12 min read · 2026-04-29
The Beginner's Guide to Prompt Engineering
Prompt engineering without jargon: give the model a job, useful context, and a clear output target.
Prompt engineering is just clear delegation
At its simplest, prompt engineering means explaining a task well enough that an AI model can help. You do not need jargon to start. You need to say what you want, why it matters, what context to use, and what the answer should look like.
Think of the model as a capable assistant who has no memory of your project unless you provide it. The prompt is the handoff.
The five pieces of a beginner prompt
A beginner-friendly prompt has five pieces: role, task, context, constraints, and output format. Role: what kind of expertise should the model simulate? Task: what should it do? Context: what facts should it use? Constraints: what should it avoid? Format: how should it return the answer?
You can write those five pieces as a short paragraph or as bullets. Bullets are usually easier to debug.
Use bracketed variables
Bracketed variables make prompts reusable. Write [audience], [topic], [goal], [tone], [source material], or [format] wherever the user should fill in details. This turns one prompt into a template.
A reusable prompt is more valuable than a perfect one-off answer because you can improve it over time and use it across projects.

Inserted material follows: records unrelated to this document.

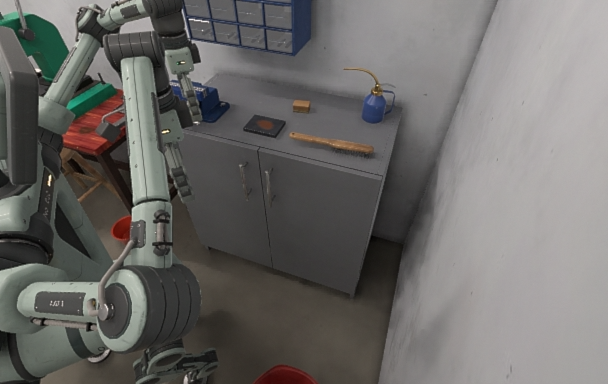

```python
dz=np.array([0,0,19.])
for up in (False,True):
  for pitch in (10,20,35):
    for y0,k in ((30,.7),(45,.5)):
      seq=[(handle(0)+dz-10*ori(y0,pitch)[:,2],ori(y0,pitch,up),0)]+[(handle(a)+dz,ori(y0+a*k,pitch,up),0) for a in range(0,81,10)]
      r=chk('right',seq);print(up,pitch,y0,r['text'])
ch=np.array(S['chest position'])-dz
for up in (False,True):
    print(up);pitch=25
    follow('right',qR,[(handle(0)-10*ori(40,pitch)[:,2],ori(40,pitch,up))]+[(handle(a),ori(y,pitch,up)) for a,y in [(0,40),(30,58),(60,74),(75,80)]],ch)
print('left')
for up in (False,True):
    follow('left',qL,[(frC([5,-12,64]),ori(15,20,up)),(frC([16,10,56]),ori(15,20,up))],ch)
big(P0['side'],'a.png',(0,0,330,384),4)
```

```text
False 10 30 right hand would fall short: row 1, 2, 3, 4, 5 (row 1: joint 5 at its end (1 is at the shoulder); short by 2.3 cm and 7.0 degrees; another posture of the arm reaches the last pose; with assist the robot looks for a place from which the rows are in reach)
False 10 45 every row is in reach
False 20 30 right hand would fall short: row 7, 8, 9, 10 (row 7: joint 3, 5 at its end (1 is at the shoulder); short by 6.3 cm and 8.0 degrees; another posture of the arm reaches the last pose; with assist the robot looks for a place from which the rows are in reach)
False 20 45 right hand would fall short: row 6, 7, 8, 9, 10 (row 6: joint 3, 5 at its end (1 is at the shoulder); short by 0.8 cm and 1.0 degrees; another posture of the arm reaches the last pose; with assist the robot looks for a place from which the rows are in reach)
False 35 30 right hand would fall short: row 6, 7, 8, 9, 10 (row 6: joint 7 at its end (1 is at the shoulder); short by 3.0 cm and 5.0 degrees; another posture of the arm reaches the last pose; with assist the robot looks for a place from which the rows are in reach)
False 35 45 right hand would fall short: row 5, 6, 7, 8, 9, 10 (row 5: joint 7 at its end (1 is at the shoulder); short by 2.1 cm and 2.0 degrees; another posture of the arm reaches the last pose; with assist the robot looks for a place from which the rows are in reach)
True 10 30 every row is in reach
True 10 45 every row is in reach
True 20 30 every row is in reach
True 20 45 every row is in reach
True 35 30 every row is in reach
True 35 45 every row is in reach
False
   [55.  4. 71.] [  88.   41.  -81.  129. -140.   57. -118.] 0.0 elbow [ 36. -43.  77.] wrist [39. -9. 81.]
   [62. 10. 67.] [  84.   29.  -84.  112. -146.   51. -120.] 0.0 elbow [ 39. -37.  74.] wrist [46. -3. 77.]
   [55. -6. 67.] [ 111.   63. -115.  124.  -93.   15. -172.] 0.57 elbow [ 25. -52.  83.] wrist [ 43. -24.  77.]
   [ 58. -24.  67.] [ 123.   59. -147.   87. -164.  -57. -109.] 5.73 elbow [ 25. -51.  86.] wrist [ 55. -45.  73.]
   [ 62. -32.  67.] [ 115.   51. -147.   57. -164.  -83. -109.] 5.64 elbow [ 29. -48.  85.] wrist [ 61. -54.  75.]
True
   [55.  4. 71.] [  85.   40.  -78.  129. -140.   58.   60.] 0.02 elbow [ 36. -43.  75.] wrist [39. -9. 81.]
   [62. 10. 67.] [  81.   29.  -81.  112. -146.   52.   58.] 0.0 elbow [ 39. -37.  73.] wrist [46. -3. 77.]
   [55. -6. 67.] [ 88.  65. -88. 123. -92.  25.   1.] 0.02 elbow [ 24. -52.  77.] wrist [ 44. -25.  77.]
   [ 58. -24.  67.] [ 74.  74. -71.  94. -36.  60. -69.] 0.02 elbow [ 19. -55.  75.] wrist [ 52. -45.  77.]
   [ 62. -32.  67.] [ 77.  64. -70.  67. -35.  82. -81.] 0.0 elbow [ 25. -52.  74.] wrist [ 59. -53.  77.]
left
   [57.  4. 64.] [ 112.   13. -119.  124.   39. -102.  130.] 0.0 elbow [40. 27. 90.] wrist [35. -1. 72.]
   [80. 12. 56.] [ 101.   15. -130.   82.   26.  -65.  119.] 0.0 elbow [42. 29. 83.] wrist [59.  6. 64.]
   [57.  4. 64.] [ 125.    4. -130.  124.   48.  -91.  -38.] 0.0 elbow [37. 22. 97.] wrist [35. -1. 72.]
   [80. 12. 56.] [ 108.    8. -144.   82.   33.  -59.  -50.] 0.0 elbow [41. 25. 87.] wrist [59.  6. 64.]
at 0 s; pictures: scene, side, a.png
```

Ask for a draft and a critique
One beginner mistake is asking for a final answer immediately. For important work, ask for a draft plus a critique. The critique helps you see what the model thinks is weak, risky, unclear, or missing.

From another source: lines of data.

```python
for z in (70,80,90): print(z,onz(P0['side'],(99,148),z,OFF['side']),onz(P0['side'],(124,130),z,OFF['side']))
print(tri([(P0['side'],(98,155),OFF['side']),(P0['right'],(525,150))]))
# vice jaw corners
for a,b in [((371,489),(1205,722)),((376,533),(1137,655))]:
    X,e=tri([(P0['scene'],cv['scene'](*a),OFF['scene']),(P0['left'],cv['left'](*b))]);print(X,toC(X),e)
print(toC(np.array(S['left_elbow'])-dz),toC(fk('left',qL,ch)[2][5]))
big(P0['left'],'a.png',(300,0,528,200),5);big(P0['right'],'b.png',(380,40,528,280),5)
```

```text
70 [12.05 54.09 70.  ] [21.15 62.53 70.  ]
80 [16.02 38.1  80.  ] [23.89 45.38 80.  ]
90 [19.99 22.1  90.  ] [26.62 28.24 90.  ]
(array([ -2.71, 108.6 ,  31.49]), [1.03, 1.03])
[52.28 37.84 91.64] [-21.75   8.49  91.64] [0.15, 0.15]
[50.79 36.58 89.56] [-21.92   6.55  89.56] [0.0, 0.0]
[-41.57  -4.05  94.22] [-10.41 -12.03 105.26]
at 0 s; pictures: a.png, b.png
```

A useful ending is: After the draft, add a brief critique and list the top three improvements you would make if given more context.
Your first prompt library
Start with ten prompts you use weekly: summarize, rewrite, brainstorm, compare, plan, outline, draft, critique, simplify, and turn notes into action items. Add context and output formats to each one.
As you work, save the prompts that reliably help. That is how a personal prompt library becomes an operating system for thinking.